The UNL Women's Center is collaborating with many other organizations to celebrate Women's Week, through March 6. Activities are scheduled throughout the week that focus on this year's theme, 'Everyday Activism.' The theme was chosen to highlight the importance of part-time activism and the impact that small daily acts can have.

A weeklong exhibit in the Rotunda Gallery of the Nebraska Union features past and present UNL students, faculty and staff whose efforts in a variety of fields have shaped our community and the world. Participants will also be given suggestions on how to become an activist through small changes.

UNL's radio station, KRNU 90.3 FM, will spotlight activism throughout the week with an 'Activist Minute.' Each day, a nationally known activist and a UNL student will be recognized for their commitment to making change. The spots will include suggested small changes that listeners can make to start thinking of themselves as everyday activists.

For more information on other events for the week, stop by the Women's Center at 340 Nebraska Union, call 472-2597 or follow this link.

WOMEN'S CENTER
 
NEBRASKA UNION, FRI & SAT
Women's Studies to Host 'No Limits' Conference

UNL's Women's Studies Program will host the 2004 'No Limits Conference,' Imagining Change: Women as Agents for Social Justice, Friday and Saturday (March 5-6) at the Nebraska Union. 'No Limits' is an annual regional research conference for undergraduate and graduate students and is co-sponsored by the Women's Studies Student Association and the Women's Studies programs at UNL, UNO and UNK.

The goal of 'No Limits' is to bring students and the community together to focus on the role of women scholars and community members in global and local social activism. Presenters and participants will explore ways to pursue social justice, including scholarship, public participation and creative work.

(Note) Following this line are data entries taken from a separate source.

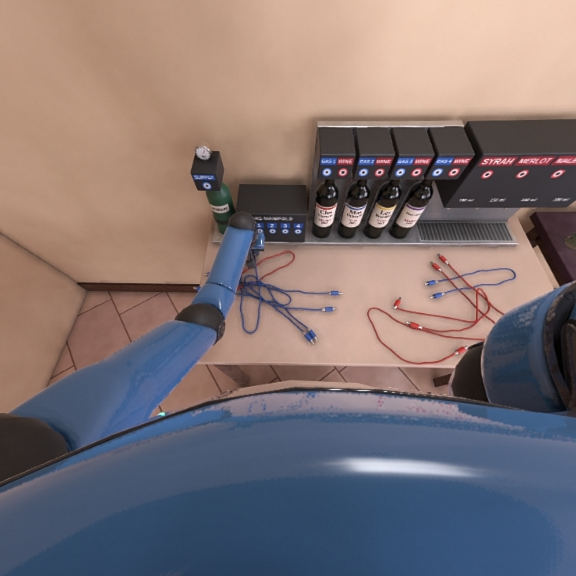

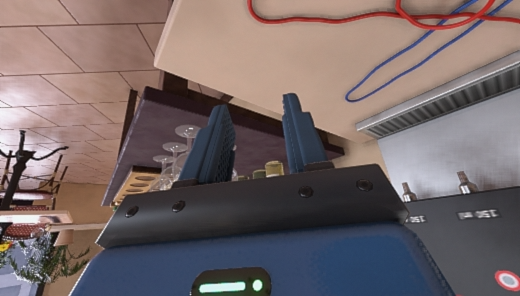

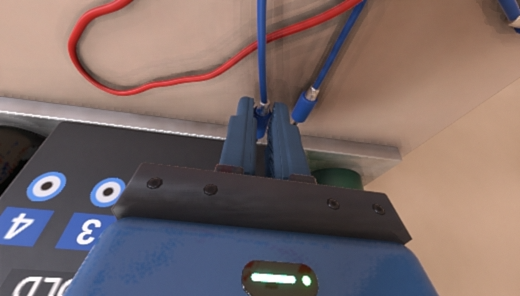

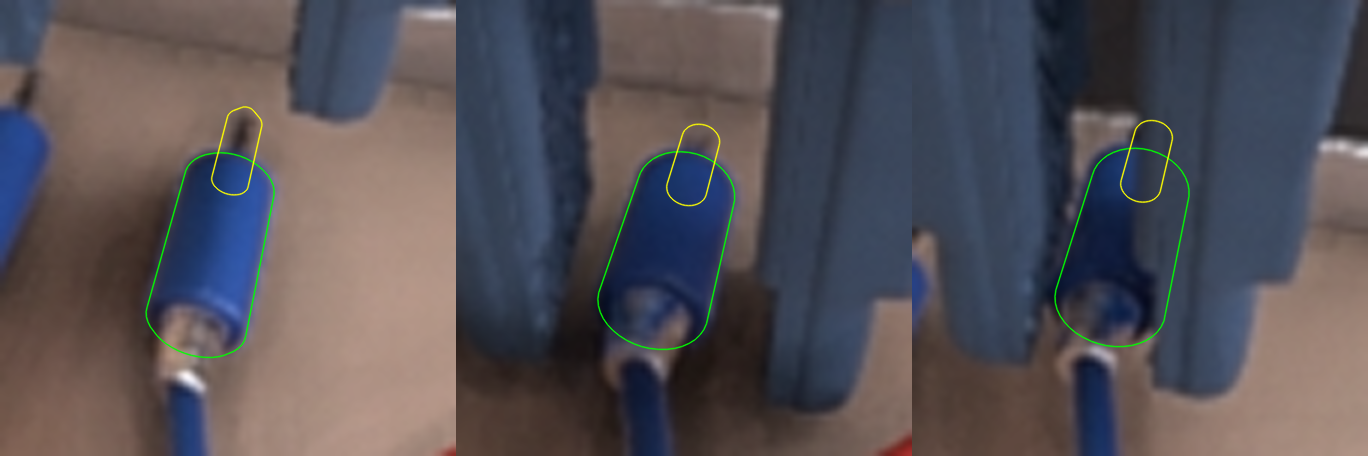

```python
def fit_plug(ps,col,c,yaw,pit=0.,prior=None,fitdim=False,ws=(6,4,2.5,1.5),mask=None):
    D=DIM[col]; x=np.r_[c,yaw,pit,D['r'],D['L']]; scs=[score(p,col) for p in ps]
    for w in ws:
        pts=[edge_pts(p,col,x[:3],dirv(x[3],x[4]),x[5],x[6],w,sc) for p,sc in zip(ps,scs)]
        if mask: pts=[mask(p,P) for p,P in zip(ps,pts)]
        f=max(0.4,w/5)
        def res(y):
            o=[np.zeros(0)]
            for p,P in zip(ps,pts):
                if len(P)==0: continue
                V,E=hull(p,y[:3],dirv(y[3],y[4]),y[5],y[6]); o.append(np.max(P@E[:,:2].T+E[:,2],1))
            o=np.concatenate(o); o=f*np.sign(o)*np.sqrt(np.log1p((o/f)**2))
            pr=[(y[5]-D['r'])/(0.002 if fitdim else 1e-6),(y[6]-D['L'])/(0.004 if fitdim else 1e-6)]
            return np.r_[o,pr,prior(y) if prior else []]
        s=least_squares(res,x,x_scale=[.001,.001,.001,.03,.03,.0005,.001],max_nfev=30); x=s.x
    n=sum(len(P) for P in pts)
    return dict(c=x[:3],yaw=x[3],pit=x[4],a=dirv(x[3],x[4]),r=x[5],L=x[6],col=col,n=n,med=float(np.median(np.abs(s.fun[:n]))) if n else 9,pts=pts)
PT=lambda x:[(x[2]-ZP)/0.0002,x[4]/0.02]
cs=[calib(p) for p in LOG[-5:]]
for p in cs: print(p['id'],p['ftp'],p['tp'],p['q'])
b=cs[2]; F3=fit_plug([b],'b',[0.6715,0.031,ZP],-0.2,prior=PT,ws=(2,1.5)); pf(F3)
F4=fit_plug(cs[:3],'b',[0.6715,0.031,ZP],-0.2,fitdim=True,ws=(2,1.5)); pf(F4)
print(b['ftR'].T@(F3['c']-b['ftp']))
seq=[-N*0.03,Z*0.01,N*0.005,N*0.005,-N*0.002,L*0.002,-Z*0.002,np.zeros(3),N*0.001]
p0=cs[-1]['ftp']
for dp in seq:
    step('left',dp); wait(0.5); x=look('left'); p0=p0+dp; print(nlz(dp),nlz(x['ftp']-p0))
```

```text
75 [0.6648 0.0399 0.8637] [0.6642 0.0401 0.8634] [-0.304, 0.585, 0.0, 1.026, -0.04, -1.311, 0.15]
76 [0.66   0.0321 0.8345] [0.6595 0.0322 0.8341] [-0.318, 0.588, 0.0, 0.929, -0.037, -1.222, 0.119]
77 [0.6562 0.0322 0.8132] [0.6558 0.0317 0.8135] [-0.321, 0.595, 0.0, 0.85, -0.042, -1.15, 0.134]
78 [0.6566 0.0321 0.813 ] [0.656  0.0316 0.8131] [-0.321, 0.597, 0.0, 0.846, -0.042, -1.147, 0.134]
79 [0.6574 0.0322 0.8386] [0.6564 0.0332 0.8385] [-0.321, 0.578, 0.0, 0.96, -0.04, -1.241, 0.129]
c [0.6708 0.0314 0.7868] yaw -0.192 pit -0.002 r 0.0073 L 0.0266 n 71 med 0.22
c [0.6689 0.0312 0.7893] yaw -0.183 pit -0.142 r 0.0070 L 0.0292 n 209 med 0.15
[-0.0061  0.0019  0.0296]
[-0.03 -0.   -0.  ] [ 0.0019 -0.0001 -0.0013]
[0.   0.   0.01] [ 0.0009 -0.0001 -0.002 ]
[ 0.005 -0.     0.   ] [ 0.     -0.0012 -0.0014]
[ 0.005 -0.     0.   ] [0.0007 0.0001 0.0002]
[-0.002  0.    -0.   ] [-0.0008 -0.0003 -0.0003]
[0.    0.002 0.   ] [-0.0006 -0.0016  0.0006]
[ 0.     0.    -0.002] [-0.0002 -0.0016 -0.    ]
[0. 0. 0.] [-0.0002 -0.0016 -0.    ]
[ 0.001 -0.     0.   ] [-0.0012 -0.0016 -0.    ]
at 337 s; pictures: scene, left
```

All 'No Limits' events are free and open to the public. Registration is required for meals and encouraged for attendance at events. For information on events and times follow this link or call the UNL Women's Studies Program at 472-9392.

WOMEN'S STUDIES
 
HOME ECONOMICS, FRI 9AM
Gordon to Discuss Roles of Textiles


Gordon
Beverly Gordon will deliver a lecture, The Fiber of Our Lives: Why Textiles Matter, at 9am Friday (March 5) in the Home Economics auditorium. Her slide lecture examines the roles and meanings that textiles play in human life around the world.

Gordon is the 2004 visiting faculty fellow at the International Quilt Study Center and is returning to UNL to continue her research exploring 'fairyland' imagery in turn-of-the-century quilts. Her research will result in an essay planned for a future publication by the International Quilt Study Center titled American Quilts in the Modern Age, 1870-1940.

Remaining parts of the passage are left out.